Zahariel could understand the man’s nervousness. From what Narel had told him, he had known most of the beast’s victims, at least the ones that had come from Endriago. A number of them had even been his relatives. Given the size of the community and the extended kinship relationships that operated in Caliban’s more isolated regions, such a situation was not unusual.

Everyone in Endriago had lost neighbours, friends and family members to the beast that stalked the forests. In his short time in the castle, it had been obvious to Zahariel that fear of the beast was a palpable force within its walls. He would have been hard pressed to find a man, woman or child who was not terrified of the creature.

The people of Endriago no longer ventured outside their settlement unless it was absolutely necessary, and having seen the fury and depth of the claw marks on the castle gate, Zahariel was inclined to feel that such fear was entirely justified.

The beast had turned them into virtual prisoners behind the castle’s battlements, and this combined with Brother Amadis’s death, made Zahariel more determined than ever to kill the foul monster.

The current situation could not last forever. As Narel had said, the seasons were changing. Winter was on its way. Soon, the inhabitants of Endriago would be given a hard choice. Their food stocks would need to be replenished if they were to get through the bitterly cold months ahead.

Either they faced a slow lingering death through starvation, or they would have to enter the forest and risk the wrath of the beast.

The party of men and women that had gone out yesterday had already made their decision. It had ended badly for them, but there was an entire settlement whose further existence hung in the balance.

If the beast was allowed to continue unchecked, if no one hunted it down and killed it, there would be more tragedies in the forests around Endriago.

There would be more grief. There would be more orphans.

Many lives had already been taken, and no community could afford to suffer such losses indefinitely.

The weight of responsibility on Zahariel’s shoulders was enormous.

If he failed to kill the beast it was not just his own life at stake, it was the life of Endriago and all the families that dwelt within it.

‘Anyway, this is it,’ said Narel. He had halted partway along the trail, and looked at Zahariel with an expression of acute discomfort. ‘You remember I said I couldn’t take you the whole way. I mean, I would, but I got a wife and youngsters myself. You understand, right? I got people to look after.’

‘I understand,’ replied Zahariel. ‘I should be able to find my way from here.’

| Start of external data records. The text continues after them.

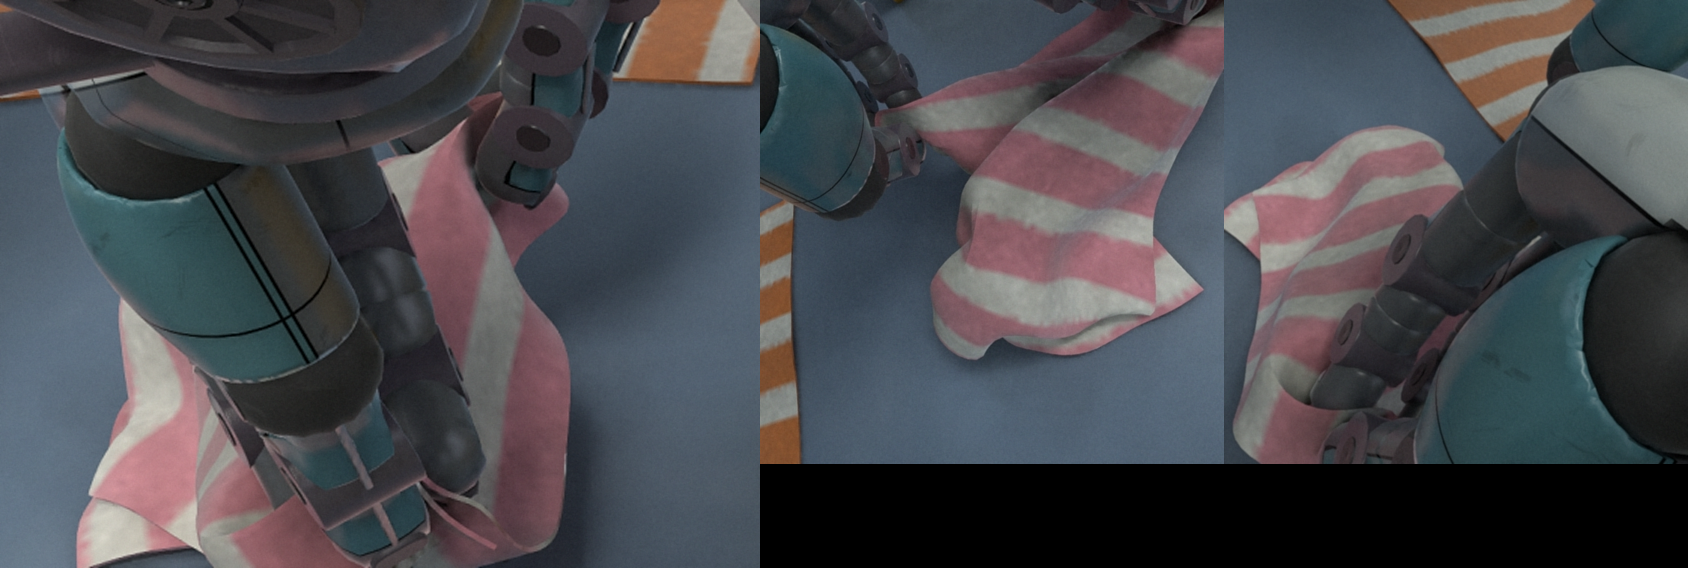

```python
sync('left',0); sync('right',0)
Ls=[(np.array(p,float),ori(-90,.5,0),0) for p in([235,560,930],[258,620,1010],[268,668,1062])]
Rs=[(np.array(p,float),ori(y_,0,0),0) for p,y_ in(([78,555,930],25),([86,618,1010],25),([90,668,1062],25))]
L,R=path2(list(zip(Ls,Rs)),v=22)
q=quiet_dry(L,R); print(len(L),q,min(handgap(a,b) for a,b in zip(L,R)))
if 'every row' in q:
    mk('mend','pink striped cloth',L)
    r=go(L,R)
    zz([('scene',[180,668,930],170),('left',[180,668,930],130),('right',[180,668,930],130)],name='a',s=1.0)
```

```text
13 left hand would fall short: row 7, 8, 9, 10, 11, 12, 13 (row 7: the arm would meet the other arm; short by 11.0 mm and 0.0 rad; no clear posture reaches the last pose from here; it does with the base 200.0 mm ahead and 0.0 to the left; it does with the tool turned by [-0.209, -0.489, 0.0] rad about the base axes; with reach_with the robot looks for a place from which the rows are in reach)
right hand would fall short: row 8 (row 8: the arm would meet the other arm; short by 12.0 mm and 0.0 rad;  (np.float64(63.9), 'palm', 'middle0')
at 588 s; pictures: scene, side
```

‘All right, then,’ nodded Narel.

The woodsman turned to begin the journey back to Endriago, glancing briefly over his shoulder at Zahariel before he left. ‘I wish you safe passage through the dark, Zahariel of the Order. May the Watchers guide you and comfort you. Be sure I will make an offering on your behalf tonight. It has been good to know you.’

With that, he walked away and did not turn back again.

O
NCE THE WOODSMAN
was gone and Zahariel had continued a little way ahead on the trail, he found his mind dwelling at length on the words Narel had said to him before he left.

It was obvious that Narel did not expect him to survive.

The woodsman had not used any of the standard expressions of farewell. There had been no mention of the ‘life tomorrow’ or similar phrases. In their place, he had made a curious decision in his choice of words. He had wished safe passage to Zahariel in the dark.

He had asked for the Watchers to guide and comfort him.

He had even gone so far as to promise to make an offering on his behalf. On Caliban, these were not the words that anyone would say to someone they expected see again. They were words of benediction, not of farewell.

According to one of the more commonly held beliefs about death on Caliban, once a person died his soul journeyed to the underworld where it would be made to walk a spiral path, which – depending on the deceased’s actions in life – would lead him either to hell or to rebirth. This was the source of the words Narel had said to him. They were from a well-known funeral rite, where, in the context of the ceremony, they were intended as a plea, asking for the guardians of the spirit world to intervene on behalf of the dead.

Zahariel took no offence at Narel’s words. He did not suspect they were anything but well intentioned. There were no great cities on Caliban, but even by those standards the settlements of the Northwilds were comparative backwaters.

The old ways held considerable sway in places like Endriago.

By his own beliefs, Narel had probably thought he was paying Zahariel a great honour in attempting to ease his journey through the underworld, a prospect he no doubt saw as inevitable once Zahariel came face-to-face with the beast.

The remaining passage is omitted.